Mira Murati reaparece e apresenta novos modelos da Thinking Machines

Mira Murati reaparece e apresenta novos modelos da Thinking Machines

Crédito da imagem: TechCrunch

Mira Murati rompe silêncio: CEO da Thinking Machines fala sobre IA e o caos na OpenAI

Após cerca de 18 meses longe dos holofotes, Mira Murati, ex-CTO da OpenAI e atual CEO do Thinking Machines Lab, reapareceu publicamente. Em entrevista à Bloomberg realizada em São Francisco na última quinta-feira, a executiva descreve um longo período de descrição para discutir os rumores de sua nova empresa e refletir sobre momentos críticos do setor de inteligência artificial.

O retorno estratégico da Thinking Machines

Desde sua fundação, a Thinking Machines operou de forma silenciosa, focada em estruturar sua equipe e captar investimentos.
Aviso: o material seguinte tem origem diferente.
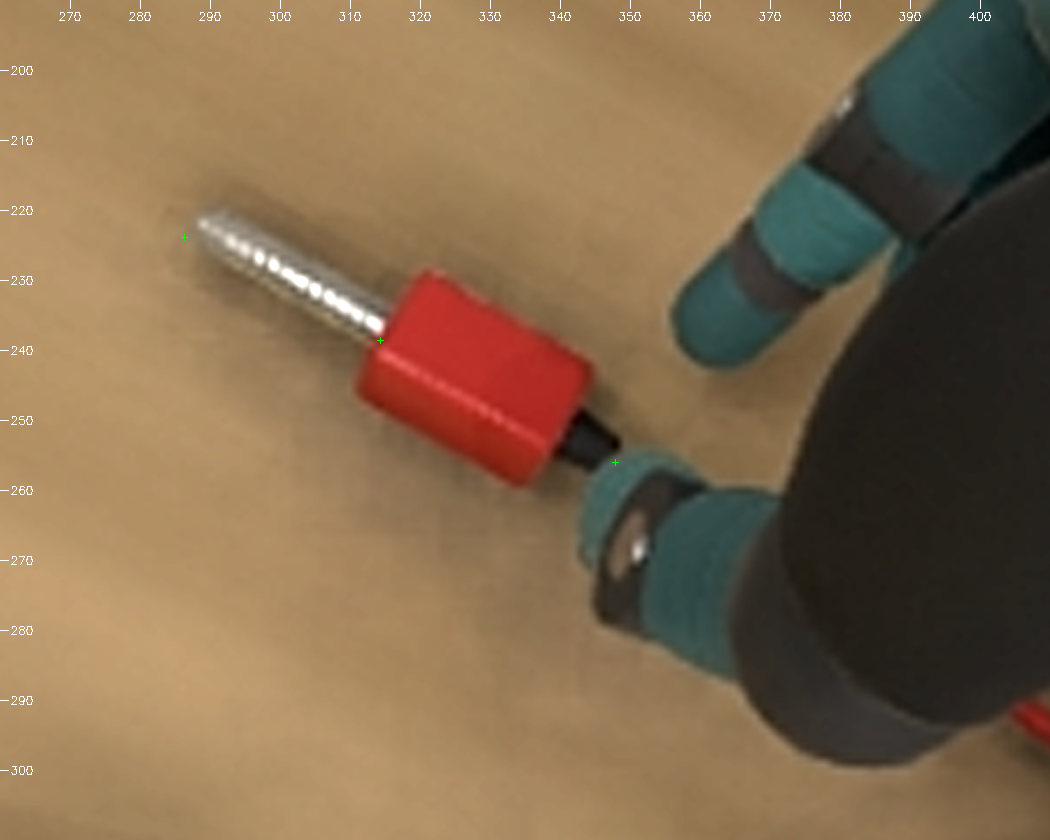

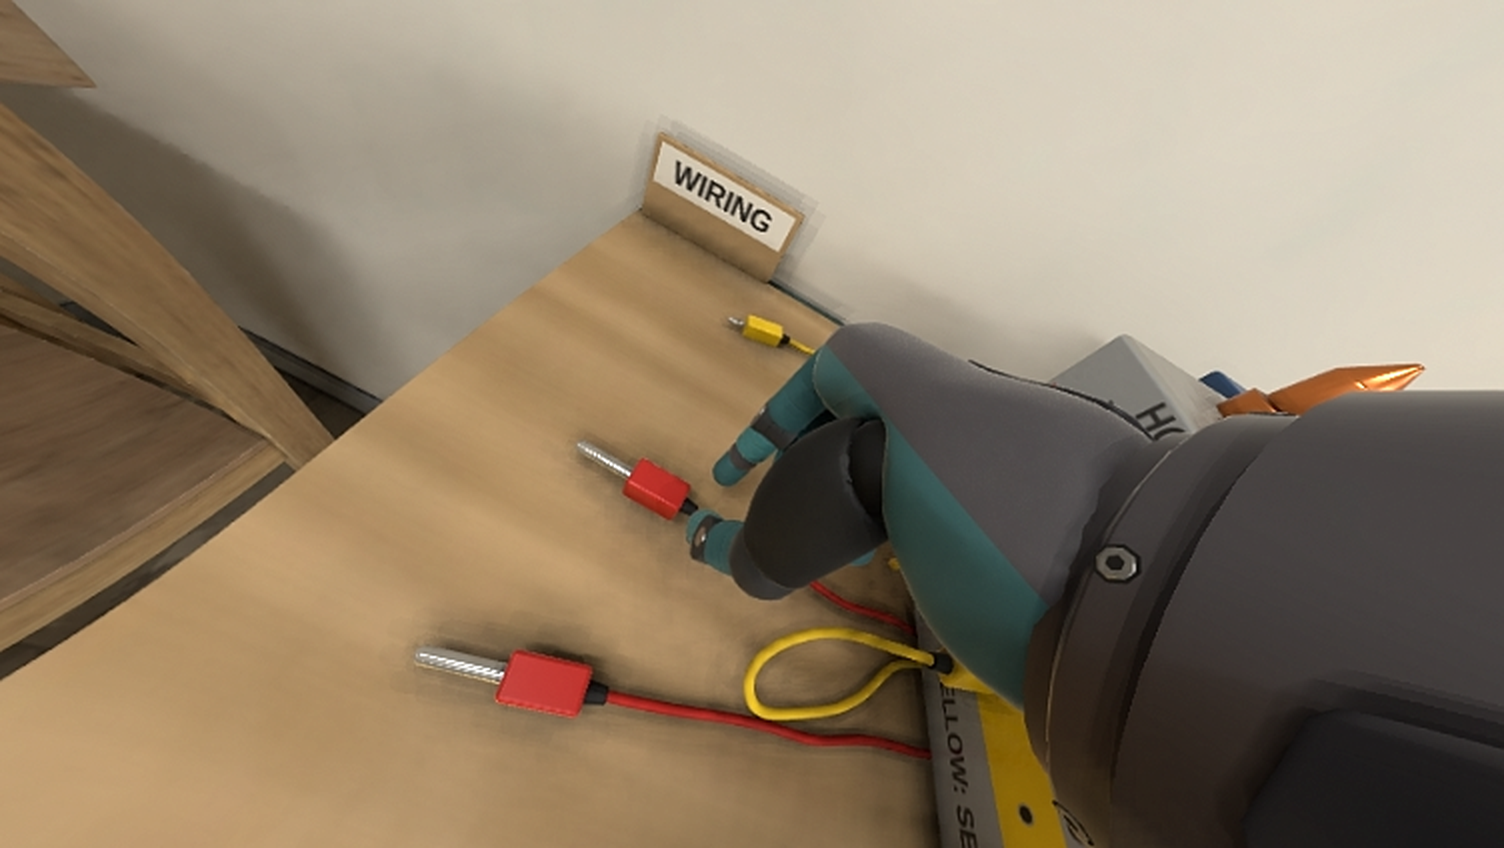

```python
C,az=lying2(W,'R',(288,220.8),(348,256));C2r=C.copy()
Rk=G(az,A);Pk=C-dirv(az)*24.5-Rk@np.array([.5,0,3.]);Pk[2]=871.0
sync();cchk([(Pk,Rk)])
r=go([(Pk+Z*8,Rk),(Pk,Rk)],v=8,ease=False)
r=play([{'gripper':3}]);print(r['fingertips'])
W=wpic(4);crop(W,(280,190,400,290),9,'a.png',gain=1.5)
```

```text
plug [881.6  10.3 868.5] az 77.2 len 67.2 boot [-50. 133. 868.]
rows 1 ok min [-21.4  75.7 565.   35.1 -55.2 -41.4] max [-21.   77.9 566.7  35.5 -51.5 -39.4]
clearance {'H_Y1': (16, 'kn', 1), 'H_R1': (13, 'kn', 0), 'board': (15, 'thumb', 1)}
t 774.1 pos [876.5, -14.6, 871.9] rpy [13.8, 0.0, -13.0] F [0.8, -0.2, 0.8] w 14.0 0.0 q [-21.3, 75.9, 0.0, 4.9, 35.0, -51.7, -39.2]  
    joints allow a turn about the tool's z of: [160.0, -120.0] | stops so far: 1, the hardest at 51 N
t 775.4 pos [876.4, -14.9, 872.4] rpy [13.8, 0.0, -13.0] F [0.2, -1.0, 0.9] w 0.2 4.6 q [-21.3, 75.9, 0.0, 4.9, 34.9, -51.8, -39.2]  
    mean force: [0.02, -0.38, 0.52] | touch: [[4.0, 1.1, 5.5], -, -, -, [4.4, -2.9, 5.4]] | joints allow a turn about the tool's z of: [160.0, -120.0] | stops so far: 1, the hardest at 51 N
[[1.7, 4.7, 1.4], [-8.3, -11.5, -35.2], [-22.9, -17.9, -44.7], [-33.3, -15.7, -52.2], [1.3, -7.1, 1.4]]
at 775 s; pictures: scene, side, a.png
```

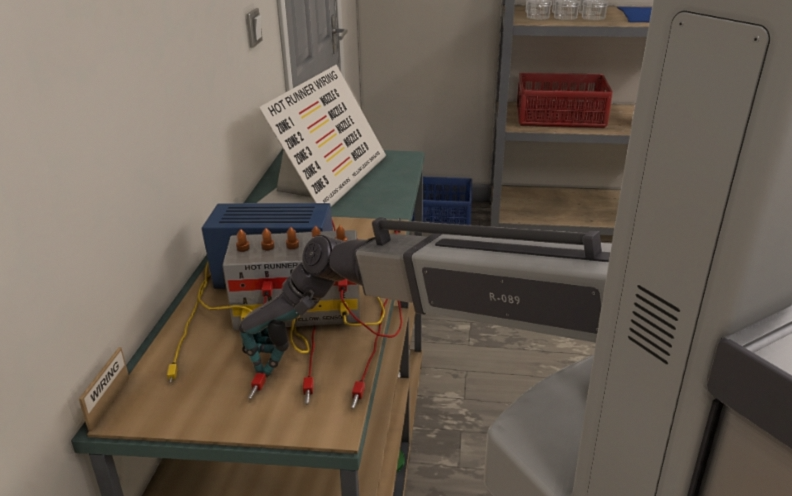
A empresa já lançou o Tinker, uma API externa para o ajuste fino de modelos de IA de código aberto. O movimento de Murati em direção à mídia ocorre em um cenário competitivo competitivo, onde gigantes como OpenAI, Anthropic e xAI, de Elon Musk, dominam o ciclo de notícias.

Durante uma conversa, Murati apresentou os chamados modelos de interação. Diferente das interfaces atuais, baseadas em perguntas e respostas, a proposta de tecnologia visa processamento de fluxos contínuos de áudio, vídeo e texto em intervalos de 200 milissegundos. A proposta é captar nuances da comunicação humana, como pausas, correções e interrupções, em tempo real. Apesar da inovação, a executiva evitou estipular prazos para o lançamento comercial da tecnologia.

Reflexões sobre o período turbulento na OpenAI

A entrevista também bordou o episódio de novembro de 2023, conhecido internamente na OpenAI como o lapso, quando Murati contratou a carga de CEO interina após a demissão de Sam Altman. A executiva afirmou que sua prioridade, naqueles cinco dias, foi preservar a missão e a equipe da organização. Ela declarou que, sem a sua intervenção, a empresa teria implodido.

Ao olhar para trás, Murati admitiu falhas no processo. Embora tenha mantivesse a clareza sobre suas decisões imediatas, ela concluiu que faltou transparência e um plano de transição mais robusto. Questionado sobre a confiança em seu antigo chefe, o CEO optou por não responder diretamente, desviando o foco para um problema estrutural do setor: a concentração excessiva de poder decisório nas mãos de poucos.

Governança acima das virtudes individuais

Para Murati, o risco da indústria de IA não reside apenas no caráter de seus líderes, mas na falta de controles estruturais. Ela argumenta que organizações bem-intencionadas podem se desviar facilmente e que o debate atual tem se concentrado erroneamente na virtude dos envolvidos, em vez de priorizar a governança.

  • Volatilidade organizacional: Murati minimizou as recentes saídas de pesquisadores de alto escalonamento da Thinking Machines, classificando as características como parte natural da construção de um laboratório de fronteira.
  • Guerra por talentos: Embora reconheça que pacotes salariais de nove dígitos atraiam profissionais, ela enfatizou que esse fator não é o único determinante para o sucesso das contratações.
  • Visão de mercado: O reforço executivo é que seu foco principal não é a destruição da concorrência, mas o desenvolvimento da tecnologia.

O futuro da IA ​​e o papel humano

Sobre as questões internacionais envolvendo a substituição de empregos e o uso mal intencionado da tecnologia, Murati manteve uma postura cautelosa. Ela rejeitou visões deterministas de utopia ou distopia, ressaltando que o momento atual é decisivo para moldar o futuro da inteligência artificial.

Se os humanos tirarem as mãos do volante cedo demais, o futuro será muito diferente, e não melhor, afirmou Murati.

A mensagem central do CEO é clara: o caminho que a IA percorrerá dependerá diretamente da participação humana ativa na condução e supervisão dos sistemas, reforçando a necessidade de cautela à medida que a tecnologia evolui.